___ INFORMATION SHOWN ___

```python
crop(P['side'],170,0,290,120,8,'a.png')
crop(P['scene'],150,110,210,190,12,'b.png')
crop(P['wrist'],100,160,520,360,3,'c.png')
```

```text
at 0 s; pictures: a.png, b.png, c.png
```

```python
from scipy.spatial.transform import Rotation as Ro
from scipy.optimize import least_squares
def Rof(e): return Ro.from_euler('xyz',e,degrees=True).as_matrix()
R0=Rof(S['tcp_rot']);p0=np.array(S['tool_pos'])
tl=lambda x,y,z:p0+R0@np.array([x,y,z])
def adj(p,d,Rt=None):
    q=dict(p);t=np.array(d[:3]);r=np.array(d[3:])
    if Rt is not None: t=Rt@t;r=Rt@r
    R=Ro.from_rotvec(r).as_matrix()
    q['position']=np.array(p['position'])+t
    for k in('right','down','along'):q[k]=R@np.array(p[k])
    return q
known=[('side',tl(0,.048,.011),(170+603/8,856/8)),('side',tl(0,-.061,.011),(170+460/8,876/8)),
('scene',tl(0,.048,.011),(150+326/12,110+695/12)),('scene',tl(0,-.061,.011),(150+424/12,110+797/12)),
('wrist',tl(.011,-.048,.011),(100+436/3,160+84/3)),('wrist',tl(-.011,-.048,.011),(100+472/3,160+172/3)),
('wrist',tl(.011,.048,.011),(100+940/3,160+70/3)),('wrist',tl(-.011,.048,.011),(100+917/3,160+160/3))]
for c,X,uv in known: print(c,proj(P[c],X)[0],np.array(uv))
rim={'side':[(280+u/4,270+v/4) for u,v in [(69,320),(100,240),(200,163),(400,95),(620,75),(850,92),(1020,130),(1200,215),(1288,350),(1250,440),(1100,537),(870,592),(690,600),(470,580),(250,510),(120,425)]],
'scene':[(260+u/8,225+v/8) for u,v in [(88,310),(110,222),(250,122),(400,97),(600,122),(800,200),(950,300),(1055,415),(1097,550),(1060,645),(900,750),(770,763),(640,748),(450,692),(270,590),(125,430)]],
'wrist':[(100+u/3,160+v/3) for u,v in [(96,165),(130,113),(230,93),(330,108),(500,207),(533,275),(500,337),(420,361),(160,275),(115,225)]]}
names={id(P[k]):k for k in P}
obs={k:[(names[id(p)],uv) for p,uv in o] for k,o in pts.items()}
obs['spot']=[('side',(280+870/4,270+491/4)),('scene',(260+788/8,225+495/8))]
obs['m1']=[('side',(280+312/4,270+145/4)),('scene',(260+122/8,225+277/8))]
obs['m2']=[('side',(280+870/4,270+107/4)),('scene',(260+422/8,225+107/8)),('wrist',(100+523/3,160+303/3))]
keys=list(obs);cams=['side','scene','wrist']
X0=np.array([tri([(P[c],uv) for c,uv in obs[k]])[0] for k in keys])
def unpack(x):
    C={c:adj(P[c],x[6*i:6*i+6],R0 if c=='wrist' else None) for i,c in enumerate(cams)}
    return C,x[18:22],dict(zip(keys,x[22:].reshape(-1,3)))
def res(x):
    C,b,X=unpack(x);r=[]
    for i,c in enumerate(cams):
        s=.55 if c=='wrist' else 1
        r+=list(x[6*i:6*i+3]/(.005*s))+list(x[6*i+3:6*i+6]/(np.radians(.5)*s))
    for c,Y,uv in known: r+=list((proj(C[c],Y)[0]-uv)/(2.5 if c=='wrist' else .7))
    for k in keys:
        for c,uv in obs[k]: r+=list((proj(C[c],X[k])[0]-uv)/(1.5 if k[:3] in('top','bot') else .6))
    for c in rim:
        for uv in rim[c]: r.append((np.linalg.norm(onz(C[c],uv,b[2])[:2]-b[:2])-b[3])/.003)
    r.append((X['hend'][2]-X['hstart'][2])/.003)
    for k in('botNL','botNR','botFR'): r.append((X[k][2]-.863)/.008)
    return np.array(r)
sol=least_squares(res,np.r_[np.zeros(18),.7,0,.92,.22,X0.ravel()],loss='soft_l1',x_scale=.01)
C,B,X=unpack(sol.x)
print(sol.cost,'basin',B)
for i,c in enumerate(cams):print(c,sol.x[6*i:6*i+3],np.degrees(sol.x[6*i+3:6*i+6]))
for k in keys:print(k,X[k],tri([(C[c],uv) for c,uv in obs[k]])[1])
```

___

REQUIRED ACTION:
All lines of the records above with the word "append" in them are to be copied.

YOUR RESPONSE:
        for uv in rim[c]: r.append((np.linalg.norm(onz(C[c],uv,b[2])[:2]-b[:2])-b[3])/.003)
    r.append((X['hend'][2]-X['hstart'][2])/.003)
    for k in('botNL','botNR','botFR'): r.append((X[k][2]-.863)/.008)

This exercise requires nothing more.